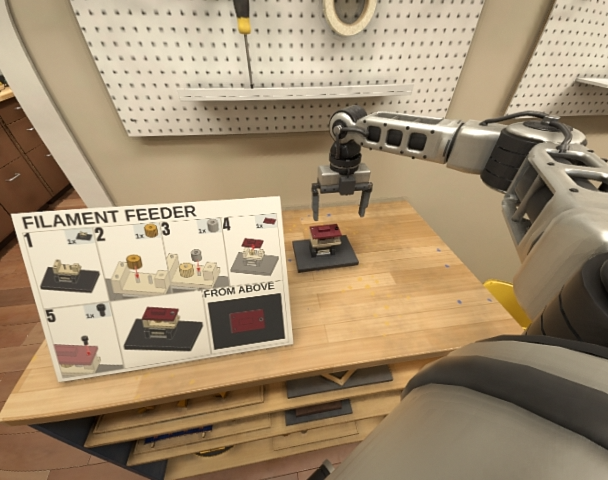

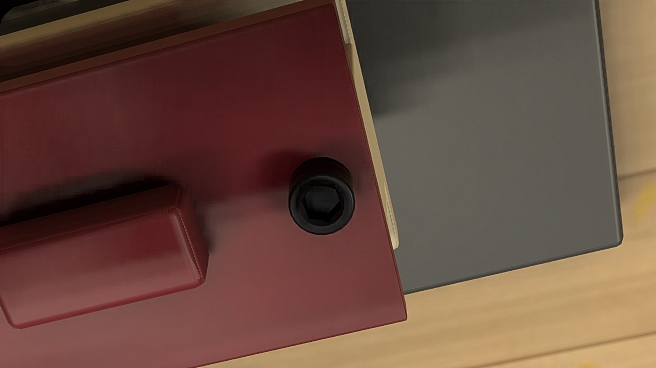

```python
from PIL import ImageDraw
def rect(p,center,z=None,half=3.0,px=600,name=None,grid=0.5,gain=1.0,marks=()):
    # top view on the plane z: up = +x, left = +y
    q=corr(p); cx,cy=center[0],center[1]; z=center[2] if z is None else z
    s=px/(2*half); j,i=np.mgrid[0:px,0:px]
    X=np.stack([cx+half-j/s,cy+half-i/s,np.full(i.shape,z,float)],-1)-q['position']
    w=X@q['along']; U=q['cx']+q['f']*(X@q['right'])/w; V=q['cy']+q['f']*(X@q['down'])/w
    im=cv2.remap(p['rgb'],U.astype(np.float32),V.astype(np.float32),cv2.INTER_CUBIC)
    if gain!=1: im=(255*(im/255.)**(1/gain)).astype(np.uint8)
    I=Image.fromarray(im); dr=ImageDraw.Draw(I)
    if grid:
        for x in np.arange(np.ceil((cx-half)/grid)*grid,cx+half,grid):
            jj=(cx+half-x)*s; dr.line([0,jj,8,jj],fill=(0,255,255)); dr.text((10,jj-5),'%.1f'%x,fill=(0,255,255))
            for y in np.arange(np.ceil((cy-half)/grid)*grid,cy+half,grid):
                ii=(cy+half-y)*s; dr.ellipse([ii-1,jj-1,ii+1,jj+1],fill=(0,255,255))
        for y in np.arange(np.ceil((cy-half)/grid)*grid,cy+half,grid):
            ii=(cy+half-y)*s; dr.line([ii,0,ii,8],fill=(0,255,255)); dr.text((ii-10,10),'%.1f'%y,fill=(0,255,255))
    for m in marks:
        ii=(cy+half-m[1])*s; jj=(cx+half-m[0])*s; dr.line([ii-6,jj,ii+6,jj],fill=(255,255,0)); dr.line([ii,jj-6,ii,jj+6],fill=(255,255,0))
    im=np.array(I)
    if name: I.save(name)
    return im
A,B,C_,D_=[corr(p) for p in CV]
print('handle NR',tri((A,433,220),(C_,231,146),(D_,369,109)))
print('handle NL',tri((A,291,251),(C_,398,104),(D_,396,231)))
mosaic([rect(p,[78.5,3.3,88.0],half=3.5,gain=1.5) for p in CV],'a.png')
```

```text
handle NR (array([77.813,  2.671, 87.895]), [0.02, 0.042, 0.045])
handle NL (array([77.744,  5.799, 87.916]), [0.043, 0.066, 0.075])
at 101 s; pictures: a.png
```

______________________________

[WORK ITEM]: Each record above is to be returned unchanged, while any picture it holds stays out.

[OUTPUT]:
```python
from PIL import ImageDraw
def rect(p,center,z=None,half=3.0,px=600,name=None,grid=0.5,gain=1.0,marks=()):
    # top view on the plane z: up = +x, left = +y
    q=corr(p); cx,cy=center[0],center[1]; z=center[2] if z is None else z
    s=px/(2*half); j,i=np.mgrid[0:px,0:px]
    X=np.stack([cx+half-j/s,cy+half-i/s,np.full(i.shape,z,float)],-1)-q['position']
    w=X@q['along']; U=q['cx']+q['f']*(X@q['right'])/w; V=q['cy']+q['f']*(X@q['down'])/w
    im=cv2.remap(p['rgb'],U.astype(np.float32),V.astype(np.float32),cv2.INTER_CUBIC)
    if gain!=1: im=(255*(im/255.)**(1/gain)).astype(np.uint8)
    I=Image.fromarray(im); dr=ImageDraw.Draw(I)
    if grid:
        for x in np.arange(np.ceil((cx-half)/grid)*grid,cx+half,grid):
            jj=(cx+half-x)*s; dr.line([0,jj,8,jj],fill=(0,255,255)); dr.text((10,jj-5),'%.1f'%x,fill=(0,255,255))
            for y in np.arange(np.ceil((cy-half)/grid)*grid,cy+half,grid):
                ii=(cy+half-y)*s; dr.ellipse([ii-1,jj-1,ii+1,jj+1],fill=(0,255,255))
        for y in np.arange(np.ceil((cy-half)/grid)*grid,cy+half,grid):
            ii=(cy+half-y)*s; dr.line([ii,0,ii,8],fill=(0,255,255)); dr.text((ii-10,10),'%.1f'%y,fill=(0,255,255))
    for m in marks:
        ii=(cy+half-m[1])*s; jj=(cx+half-m[0])*s; dr.line([ii-6,jj,ii+6,jj],fill=(255,255,0)); dr.line([ii,jj-6,ii,jj+6],fill=(255,255,0))
    im=np.array(I)
    if name: I.save(name)
    return im
A,B,C_,D_=[corr(p) for p in CV]
print('handle NR',tri((A,433,220),(C_,231,146),(D_,369,109)))
print('handle NL',tri((A,291,251),(C_,398,104),(D_,396,231)))
mosaic([rect(p,[78.5,3.3,88.0],half=3.5,gain=1.5) for p in CV],'a.png')
```

```text
handle NR (array([77.813,  2.671, 87.895]), [0.02, 0.042, 0.045])
handle NL (array([77.744,  5.799, 87.916]), [0.043, 0.066, 0.075])
at 101 s; pictures: a.png
```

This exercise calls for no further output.